Without a doubt, one of the most under-appreciated groups of healthcare workers in our country are emergency medical technicians. These are the dedicated men and women who respond to illness and injury outside of the hospital setting. There are several levels of EMT — including emergency medical responder, EMT basic, advanced EMT and paramedic — and the levels correspond to increasing levels of education and skill.
While much of our national healthcare focus is always on nurses and physicians, it is the first responder who comes to the house where a loved one experiences a cardiac arrest and starts CPR. It is the EMT who treats the patient at the overturned car and extricates them from it so that they can be taken to the hospital. It is the flight paramedic who keeps them alive from the scene of the house fire to the burn center. These individuals put themselves at physical risk and work with limited resources to save life and limb.
The pandemic has highlighted their importance, as they have been in constant motion to the homes of the sick, or transferring the grievously ill from hospitals with fewer resources to hospitals with more. In many cases, due to the shocking shortage of hospital beds, EMTs have been taking patients across several states to find available beds.

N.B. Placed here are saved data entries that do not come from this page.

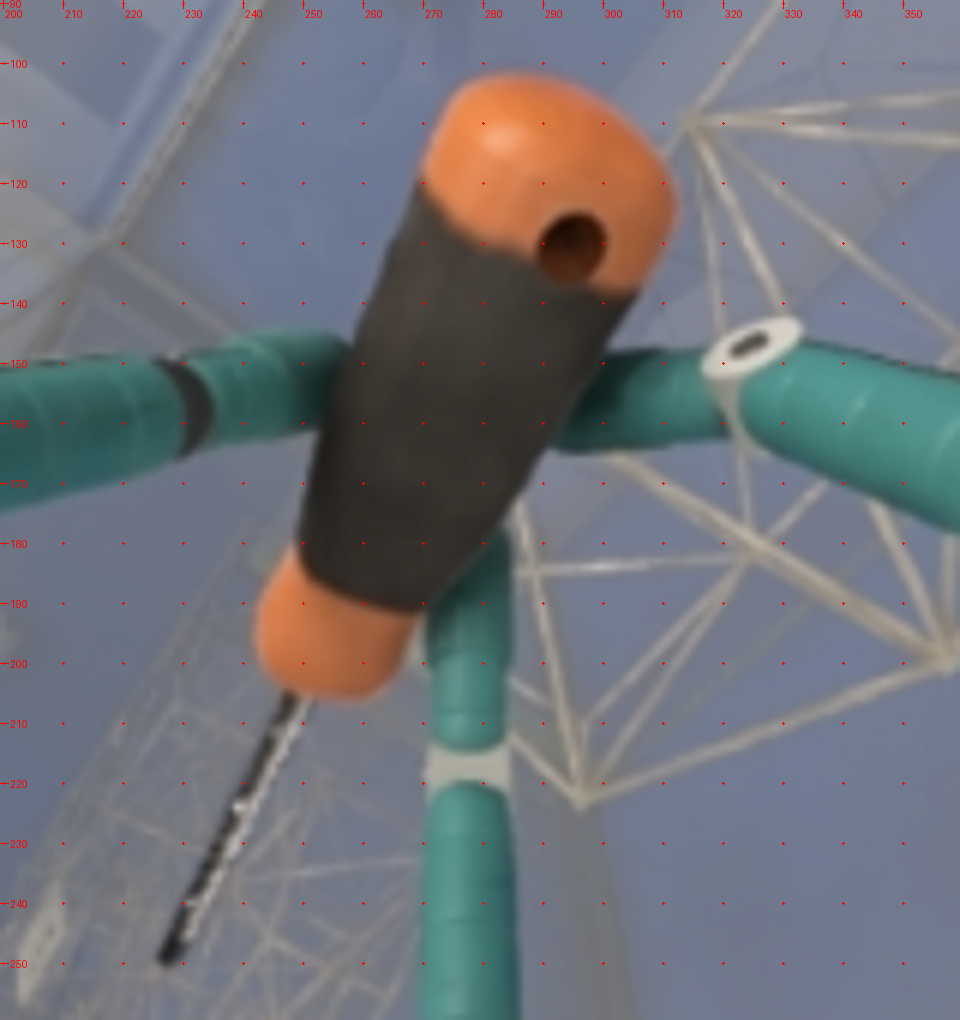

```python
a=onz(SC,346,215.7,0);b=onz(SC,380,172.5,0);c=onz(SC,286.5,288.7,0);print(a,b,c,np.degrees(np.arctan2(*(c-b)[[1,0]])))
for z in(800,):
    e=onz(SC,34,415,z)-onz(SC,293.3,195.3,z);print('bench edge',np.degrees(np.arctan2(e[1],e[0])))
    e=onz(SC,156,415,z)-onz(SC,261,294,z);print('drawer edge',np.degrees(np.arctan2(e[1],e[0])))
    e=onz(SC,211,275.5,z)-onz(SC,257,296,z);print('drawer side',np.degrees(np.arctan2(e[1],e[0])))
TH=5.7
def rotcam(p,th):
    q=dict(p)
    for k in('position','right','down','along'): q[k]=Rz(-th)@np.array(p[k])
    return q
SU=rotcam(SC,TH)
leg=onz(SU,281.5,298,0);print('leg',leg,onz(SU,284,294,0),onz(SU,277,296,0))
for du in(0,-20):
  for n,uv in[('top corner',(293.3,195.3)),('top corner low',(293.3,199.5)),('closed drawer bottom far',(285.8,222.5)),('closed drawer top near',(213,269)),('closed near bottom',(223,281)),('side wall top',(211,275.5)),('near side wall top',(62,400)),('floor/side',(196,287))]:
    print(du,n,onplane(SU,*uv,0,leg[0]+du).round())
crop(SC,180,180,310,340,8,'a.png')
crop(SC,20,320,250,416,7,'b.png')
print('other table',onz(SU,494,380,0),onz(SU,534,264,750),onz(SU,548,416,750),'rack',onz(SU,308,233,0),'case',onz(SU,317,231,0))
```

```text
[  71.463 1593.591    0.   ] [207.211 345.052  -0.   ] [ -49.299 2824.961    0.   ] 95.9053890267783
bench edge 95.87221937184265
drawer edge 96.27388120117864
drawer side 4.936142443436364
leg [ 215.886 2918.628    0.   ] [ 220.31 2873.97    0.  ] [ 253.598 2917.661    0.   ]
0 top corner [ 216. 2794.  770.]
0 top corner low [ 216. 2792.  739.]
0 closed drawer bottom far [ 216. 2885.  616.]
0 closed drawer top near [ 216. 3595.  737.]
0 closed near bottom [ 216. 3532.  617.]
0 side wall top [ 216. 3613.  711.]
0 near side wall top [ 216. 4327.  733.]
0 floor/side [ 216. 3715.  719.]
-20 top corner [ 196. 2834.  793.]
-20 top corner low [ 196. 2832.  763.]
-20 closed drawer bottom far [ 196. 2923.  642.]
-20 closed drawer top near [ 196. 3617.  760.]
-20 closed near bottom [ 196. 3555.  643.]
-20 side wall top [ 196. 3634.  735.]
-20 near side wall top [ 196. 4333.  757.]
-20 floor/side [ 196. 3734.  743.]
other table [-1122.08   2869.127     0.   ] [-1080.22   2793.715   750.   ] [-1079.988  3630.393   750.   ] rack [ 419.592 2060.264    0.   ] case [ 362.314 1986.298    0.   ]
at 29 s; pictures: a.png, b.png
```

Communities and churches should take every opportunity to show appreciation to EMTs. Furthermore, the work they do is truly a mission field. They should be constantly in our prayers. Not only is their work physically hazardous, it is emotionally and spiritually so — as constant exposure to death and disaster takes a toll.

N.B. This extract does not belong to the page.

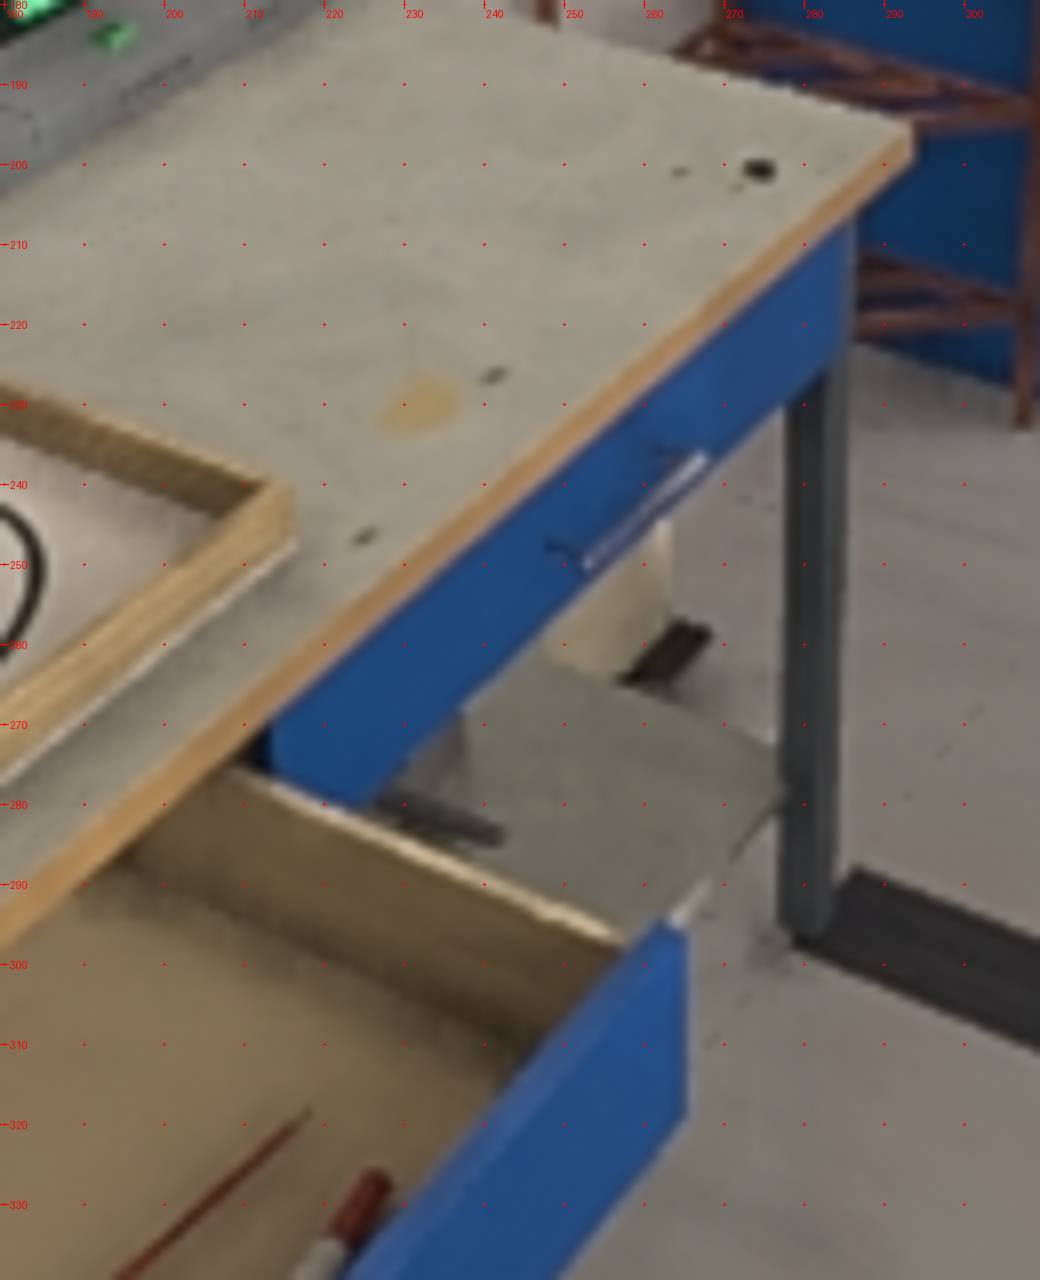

As a mission field, it should attract believers who feel a call to this work. They will do great good by bringing the love of God to the sick and dying, and to co-workers, in a setting that brings new challenges every day. It always seems noble for us to send young people into full-time ministry. But maybe we need to send some to be medics as well. For the work of the Church happens in the back of the ambulance as surely as it does in the pulpit.